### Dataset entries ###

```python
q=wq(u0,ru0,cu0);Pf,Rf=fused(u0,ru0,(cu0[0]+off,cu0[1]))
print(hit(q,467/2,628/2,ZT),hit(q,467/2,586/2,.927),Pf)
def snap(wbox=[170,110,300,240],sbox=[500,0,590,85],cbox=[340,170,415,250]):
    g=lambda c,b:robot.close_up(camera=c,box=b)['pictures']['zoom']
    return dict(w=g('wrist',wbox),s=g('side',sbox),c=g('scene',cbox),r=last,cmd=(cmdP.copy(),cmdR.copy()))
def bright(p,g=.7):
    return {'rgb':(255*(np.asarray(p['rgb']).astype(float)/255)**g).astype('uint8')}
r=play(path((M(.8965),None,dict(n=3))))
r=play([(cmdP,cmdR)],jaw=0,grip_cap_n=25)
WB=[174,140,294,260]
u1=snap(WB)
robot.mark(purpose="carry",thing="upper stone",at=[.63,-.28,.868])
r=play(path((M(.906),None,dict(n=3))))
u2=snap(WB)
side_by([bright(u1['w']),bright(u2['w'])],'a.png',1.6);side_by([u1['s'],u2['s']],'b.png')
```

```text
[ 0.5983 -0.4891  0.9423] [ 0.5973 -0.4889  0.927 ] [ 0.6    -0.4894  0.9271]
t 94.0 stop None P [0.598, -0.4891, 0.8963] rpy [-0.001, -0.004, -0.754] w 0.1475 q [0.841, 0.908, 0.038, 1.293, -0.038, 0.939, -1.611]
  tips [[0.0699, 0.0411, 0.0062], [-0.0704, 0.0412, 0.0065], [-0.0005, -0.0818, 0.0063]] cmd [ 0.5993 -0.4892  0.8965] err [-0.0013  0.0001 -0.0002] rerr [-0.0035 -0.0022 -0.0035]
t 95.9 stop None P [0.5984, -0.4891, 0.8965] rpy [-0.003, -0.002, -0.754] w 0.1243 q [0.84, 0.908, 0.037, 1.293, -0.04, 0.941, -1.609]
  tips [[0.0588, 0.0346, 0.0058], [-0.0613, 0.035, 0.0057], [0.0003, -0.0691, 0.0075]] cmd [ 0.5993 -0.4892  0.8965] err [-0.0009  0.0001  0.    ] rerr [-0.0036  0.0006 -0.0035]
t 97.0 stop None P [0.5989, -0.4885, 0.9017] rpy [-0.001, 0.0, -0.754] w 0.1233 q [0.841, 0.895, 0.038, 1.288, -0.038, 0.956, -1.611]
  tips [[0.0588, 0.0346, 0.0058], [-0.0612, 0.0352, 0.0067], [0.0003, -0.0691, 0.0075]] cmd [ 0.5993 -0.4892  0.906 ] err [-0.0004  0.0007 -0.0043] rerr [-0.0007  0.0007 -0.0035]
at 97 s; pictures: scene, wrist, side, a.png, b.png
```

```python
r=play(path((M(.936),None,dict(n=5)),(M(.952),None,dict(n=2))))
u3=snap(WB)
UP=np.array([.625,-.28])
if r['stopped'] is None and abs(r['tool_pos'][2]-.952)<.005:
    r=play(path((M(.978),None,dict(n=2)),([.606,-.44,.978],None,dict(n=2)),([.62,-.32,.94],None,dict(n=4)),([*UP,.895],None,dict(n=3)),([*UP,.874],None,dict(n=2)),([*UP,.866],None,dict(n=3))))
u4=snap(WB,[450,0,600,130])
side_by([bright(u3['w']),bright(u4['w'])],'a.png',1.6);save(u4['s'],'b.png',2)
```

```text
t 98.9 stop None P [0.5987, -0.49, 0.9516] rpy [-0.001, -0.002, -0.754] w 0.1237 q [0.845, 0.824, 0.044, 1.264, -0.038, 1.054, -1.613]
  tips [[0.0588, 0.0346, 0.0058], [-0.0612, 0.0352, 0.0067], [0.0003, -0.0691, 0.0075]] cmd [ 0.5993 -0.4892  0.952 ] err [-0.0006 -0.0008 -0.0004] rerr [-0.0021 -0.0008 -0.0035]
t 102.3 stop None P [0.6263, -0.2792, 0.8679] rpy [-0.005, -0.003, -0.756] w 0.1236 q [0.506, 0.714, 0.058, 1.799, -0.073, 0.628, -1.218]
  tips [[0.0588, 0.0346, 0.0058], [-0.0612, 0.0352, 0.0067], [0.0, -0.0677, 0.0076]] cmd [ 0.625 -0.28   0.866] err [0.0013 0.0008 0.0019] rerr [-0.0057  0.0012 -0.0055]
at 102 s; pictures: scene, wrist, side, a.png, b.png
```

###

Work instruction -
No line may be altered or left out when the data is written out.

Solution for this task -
```python
q=wq(u0,ru0,cu0);Pf,Rf=fused(u0,ru0,(cu0[0]+off,cu0[1]))
print(hit(q,467/2,628/2,ZT),hit(q,467/2,586/2,.927),Pf)
def snap(wbox=[170,110,300,240],sbox=[500,0,590,85],cbox=[340,170,415,250]):
    g=lambda c,b:robot.close_up(camera=c,box=b)['pictures']['zoom']
    return dict(w=g('wrist',wbox),s=g('side',sbox),c=g('scene',cbox),r=last,cmd=(cmdP.copy(),cmdR.copy()))
def bright(p,g=.7):
    return {'rgb':(255*(np.asarray(p['rgb']).astype(float)/255)**g).astype('uint8')}
r=play(path((M(.8965),None,dict(n=3))))
r=play([(cmdP,cmdR)],jaw=0,grip_cap_n=25)
WB=[174,140,294,260]
u1=snap(WB)
robot.mark(purpose="carry",thing="upper stone",at=[.63,-.28,.868])
r=play(path((M(.906),None,dict(n=3))))
u2=snap(WB)
side_by([bright(u1['w']),bright(u2['w'])],'a.png',1.6);side_by([u1['s'],u2['s']],'b.png')
```

```text
[ 0.5983 -0.4891  0.9423] [ 0.5973 -0.4889  0.927 ] [ 0.6    -0.4894  0.9271]
t 94.0 stop None P [0.598, -0.4891, 0.8963] rpy [-0.001, -0.004, -0.754] w 0.1475 q [0.841, 0.908, 0.038, 1.293, -0.038, 0.939, -1.611]
  tips [[0.0699, 0.0411, 0.0062], [-0.0704, 0.0412, 0.0065], [-0.0005, -0.0818, 0.0063]] cmd [ 0.5993 -0.4892  0.8965] err [-0.0013  0.0001 -0.0002] rerr [-0.0035 -0.0022 -0.0035]
t 95.9 stop None P [0.5984, -0.4891, 0.8965] rpy [-0.003, -0.002, -0.754] w 0.1243 q [0.84, 0.908, 0.037, 1.293, -0.04, 0.941, -1.609]
  tips [[0.0588, 0.0346, 0.0058], [-0.0613, 0.035, 0.0057], [0.0003, -0.0691, 0.0075]] cmd [ 0.5993 -0.4892  0.8965] err [-0.0009  0.0001  0.    ] rerr [-0.0036  0.0006 -0.0035]
t 97.0 stop None P [0.5989, -0.4885, 0.9017] rpy [-0.001, 0.0, -0.754] w 0.1233 q [0.841, 0.895, 0.038, 1.288, -0.038, 0.956, -1.611]
  tips [[0.0588, 0.0346, 0.0058], [-0.0612, 0.0352, 0.0067], [0.0003, -0.0691, 0.0075]] cmd [ 0.5993 -0.4892  0.906 ] err [-0.0004  0.0007 -0.0043] rerr [-0.0007  0.0007 -0.0035]
at 97 s; pictures: scene, wrist, side, a.png, b.png
```

```python
r=play(path((M(.936),None,dict(n=5)),(M(.952),None,dict(n=2))))
u3=snap(WB)
UP=np.array([.625,-.28])
if r['stopped'] is None and abs(r['tool_pos'][2]-.952)<.005:
    r=play(path((M(.978),None,dict(n=2)),([.606,-.44,.978],None,dict(n=2)),([.62,-.32,.94],None,dict(n=4)),([*UP,.895],None,dict(n=3)),([*UP,.874],None,dict(n=2)),([*UP,.866],None,dict(n=3))))
u4=snap(WB,[450,0,600,130])
side_by([bright(u3['w']),bright(u4['w'])],'a.png',1.6);save(u4['s'],'b.png',2)
```

```text
t 98.9 stop None P [0.5987, -0.49, 0.9516] rpy [-0.001, -0.002, -0.754] w 0.1237 q [0.845, 0.824, 0.044, 1.264, -0.038, 1.054, -1.613]
  tips [[0.0588, 0.0346, 0.0058], [-0.0612, 0.0352, 0.0067], [0.0003, -0.0691, 0.0075]] cmd [ 0.5993 -0.4892  0.952 ] err [-0.0006 -0.0008 -0.0004] rerr [-0.0021 -0.0008 -0.0035]
t 102.3 stop None P [0.6263, -0.2792, 0.8679] rpy [-0.005, -0.003, -0.756] w 0.1236 q [0.506, 0.714, 0.058, 1.799, -0.073, 0.628, -1.218]
  tips [[0.0588, 0.0346, 0.0058], [-0.0612, 0.0352, 0.0067], [0.0, -0.0677, 0.0076]] cmd [ 0.625 -0.28   0.866] err [0.0013 0.0008 0.0019] rerr [-0.0057  0.0012 -0.0055]
at 102 s; pictures: scene, wrist, side, a.png, b.png
```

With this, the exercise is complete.